Same here. I am trying to quit right now for myself. A week so far, but I don't know how long it will last. I am trying to be optimistic but realistic. My reason for doing it is simply money. I want health insurance. So I am spending the money for cigarettes on health insurance. Yet, I don't know how much longer it will last with the no smoking thing. We'll see, I'm doing ok right now without them.

I agree though. When they had that thread, the majority of women here at CF that was part of their deal breaker. That's perfectly fine...so why is it bad for men to say that weight is an issue? I mean I could go on to prove that smoking was influenced beyond my control and due to my family background of smoking I would have been statistically prone to jump to smoking say than someone else, just as overweight women have overweight people in their family...so it may be in the genes eh? :p

But why do I need to dance on eggshells if I mention that (her)weight is a problem for me? It's a problem not only because it's unattractive and usually means more health problems down the road - but also because I'd prefer someone with whom I am not tempted to eat alot of un-healthy food with - because eating healthy is very important to me - *especially because I smoke and drink*.
You don't in my opinion. The fact that we do have to walk on eggshells/be apologetic and explain ourselves as males time and time again is a problem.
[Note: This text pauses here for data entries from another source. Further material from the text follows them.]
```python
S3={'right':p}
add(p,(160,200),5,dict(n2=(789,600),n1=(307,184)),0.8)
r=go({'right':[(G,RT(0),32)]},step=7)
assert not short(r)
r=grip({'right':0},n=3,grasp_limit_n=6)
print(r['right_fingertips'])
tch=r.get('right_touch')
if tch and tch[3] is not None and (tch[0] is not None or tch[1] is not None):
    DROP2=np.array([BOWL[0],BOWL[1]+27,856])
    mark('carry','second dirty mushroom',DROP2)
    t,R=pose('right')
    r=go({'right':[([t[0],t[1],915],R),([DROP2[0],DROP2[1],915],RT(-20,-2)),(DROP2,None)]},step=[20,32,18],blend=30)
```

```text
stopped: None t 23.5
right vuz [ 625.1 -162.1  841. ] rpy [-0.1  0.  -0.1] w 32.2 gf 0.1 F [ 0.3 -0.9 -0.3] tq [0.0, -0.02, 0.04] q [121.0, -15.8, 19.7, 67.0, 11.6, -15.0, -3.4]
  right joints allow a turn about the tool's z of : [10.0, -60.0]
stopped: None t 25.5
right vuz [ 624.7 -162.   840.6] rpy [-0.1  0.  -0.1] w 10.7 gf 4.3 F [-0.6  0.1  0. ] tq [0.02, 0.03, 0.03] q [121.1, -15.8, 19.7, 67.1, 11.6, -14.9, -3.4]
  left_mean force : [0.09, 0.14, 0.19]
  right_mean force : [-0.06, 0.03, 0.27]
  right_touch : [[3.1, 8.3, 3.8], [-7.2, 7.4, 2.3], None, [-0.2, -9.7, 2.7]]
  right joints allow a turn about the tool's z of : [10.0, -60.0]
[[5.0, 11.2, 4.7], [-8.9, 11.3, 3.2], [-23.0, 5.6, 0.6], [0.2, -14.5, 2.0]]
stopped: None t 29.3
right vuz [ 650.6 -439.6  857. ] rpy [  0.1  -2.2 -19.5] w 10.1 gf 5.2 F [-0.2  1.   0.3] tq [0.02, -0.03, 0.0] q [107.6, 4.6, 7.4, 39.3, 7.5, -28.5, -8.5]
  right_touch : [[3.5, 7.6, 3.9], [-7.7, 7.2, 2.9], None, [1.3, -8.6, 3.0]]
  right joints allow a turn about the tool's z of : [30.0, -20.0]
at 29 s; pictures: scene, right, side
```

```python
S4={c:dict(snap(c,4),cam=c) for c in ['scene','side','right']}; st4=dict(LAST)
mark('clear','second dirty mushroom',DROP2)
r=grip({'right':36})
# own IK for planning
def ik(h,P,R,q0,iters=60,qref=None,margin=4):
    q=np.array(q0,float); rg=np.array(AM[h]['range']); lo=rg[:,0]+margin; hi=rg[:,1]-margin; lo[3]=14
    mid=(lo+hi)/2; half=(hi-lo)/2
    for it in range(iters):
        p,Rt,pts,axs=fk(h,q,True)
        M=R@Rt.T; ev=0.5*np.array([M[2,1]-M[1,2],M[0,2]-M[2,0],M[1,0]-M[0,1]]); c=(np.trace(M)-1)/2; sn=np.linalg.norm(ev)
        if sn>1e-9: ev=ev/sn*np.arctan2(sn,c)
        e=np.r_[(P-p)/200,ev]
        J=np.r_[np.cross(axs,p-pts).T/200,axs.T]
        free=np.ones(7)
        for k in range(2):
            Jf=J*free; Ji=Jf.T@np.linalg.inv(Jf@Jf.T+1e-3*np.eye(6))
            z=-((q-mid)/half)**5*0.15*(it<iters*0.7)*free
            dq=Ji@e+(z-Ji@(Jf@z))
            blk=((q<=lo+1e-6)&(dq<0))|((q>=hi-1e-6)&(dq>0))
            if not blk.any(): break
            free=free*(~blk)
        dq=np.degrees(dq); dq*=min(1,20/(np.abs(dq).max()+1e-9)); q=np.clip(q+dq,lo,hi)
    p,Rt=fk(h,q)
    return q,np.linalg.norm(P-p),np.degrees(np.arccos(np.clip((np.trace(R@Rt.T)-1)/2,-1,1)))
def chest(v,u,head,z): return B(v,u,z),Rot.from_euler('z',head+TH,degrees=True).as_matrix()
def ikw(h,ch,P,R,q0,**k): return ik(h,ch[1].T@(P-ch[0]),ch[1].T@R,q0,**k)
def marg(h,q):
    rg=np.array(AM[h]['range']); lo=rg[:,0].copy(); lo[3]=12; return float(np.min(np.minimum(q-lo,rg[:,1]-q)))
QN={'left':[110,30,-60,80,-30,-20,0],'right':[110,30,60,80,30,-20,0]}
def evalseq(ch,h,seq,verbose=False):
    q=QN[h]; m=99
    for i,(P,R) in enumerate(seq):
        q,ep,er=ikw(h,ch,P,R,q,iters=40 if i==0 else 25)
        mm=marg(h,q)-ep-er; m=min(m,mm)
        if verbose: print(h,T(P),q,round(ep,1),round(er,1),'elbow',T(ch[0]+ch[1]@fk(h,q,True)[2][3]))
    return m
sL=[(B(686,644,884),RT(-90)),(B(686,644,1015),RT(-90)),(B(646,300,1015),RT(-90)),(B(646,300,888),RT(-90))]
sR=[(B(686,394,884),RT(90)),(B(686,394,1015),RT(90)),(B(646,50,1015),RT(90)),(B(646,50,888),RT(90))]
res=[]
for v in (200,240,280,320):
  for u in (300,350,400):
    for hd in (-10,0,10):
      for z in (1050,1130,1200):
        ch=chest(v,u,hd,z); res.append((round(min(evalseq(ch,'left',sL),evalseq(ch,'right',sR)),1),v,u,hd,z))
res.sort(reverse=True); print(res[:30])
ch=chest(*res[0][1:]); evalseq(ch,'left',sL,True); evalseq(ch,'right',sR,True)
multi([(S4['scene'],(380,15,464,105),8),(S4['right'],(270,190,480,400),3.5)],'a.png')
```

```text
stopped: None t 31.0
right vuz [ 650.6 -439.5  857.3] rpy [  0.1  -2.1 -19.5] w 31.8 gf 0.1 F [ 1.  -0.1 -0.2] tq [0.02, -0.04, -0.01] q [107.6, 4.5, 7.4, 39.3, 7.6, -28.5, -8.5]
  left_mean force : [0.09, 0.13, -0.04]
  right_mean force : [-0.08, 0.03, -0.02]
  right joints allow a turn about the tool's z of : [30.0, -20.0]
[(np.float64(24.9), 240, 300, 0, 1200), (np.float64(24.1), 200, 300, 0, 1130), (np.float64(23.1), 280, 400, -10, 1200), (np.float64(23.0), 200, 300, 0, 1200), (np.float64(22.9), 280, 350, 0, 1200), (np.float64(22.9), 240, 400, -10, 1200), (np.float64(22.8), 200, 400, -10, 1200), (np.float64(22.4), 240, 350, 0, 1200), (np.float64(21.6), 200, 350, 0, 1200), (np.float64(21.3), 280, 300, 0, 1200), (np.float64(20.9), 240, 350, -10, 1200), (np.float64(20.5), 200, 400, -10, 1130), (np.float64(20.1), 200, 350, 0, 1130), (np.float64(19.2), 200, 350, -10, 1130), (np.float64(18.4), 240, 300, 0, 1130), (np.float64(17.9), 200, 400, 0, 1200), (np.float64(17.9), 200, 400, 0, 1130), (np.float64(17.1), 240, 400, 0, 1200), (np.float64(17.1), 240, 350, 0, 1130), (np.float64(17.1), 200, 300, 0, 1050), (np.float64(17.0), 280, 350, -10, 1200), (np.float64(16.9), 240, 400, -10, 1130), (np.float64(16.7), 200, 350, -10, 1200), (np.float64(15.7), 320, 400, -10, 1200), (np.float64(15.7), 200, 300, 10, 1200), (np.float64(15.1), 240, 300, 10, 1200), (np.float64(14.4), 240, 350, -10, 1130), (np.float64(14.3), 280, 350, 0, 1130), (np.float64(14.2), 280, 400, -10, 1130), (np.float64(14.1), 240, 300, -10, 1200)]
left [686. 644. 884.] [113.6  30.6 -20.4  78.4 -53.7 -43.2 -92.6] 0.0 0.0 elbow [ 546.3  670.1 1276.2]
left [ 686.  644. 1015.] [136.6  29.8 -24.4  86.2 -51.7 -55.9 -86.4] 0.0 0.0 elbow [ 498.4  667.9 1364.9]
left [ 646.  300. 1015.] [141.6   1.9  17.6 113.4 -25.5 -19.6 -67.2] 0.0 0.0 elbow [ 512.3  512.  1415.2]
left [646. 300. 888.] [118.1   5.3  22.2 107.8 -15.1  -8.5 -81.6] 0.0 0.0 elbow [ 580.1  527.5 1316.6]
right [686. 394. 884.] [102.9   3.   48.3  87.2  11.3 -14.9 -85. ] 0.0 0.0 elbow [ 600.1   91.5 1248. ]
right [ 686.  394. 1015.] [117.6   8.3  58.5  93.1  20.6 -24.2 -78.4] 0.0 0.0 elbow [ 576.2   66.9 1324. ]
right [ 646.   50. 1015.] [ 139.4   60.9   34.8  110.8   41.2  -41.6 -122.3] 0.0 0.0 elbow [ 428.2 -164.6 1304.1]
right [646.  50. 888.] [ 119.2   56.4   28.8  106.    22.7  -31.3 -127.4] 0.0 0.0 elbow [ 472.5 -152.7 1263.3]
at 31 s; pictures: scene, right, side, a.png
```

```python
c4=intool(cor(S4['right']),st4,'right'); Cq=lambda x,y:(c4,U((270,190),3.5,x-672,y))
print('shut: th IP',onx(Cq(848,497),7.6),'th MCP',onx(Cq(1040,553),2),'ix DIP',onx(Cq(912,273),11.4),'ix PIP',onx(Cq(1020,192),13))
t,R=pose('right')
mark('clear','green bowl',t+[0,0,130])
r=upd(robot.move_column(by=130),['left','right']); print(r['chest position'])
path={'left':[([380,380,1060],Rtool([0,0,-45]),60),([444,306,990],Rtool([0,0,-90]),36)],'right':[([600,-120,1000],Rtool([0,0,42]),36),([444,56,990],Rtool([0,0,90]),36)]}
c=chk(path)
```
Example, I shocked my boss at work today. We had a quick debate about the type of body we like on a woman because I'm a hip and thigh guy. Now I think he was joking with me in his response because I didn't say I wanted obese fatness, but I said, I prefer a body, not someone that looks like they grew up in Ethiopia. Me saying that I want a woman to have a body is showing my view of attraction that there isn't one set of type of body that I'm attracted to.

Now should I have to walk on egg shells around girls that have a natural propensity for an extremely small body? Are the overly skinny girls offended because I think they need to learn how to put a fork in their mouth and if they are, why should they be?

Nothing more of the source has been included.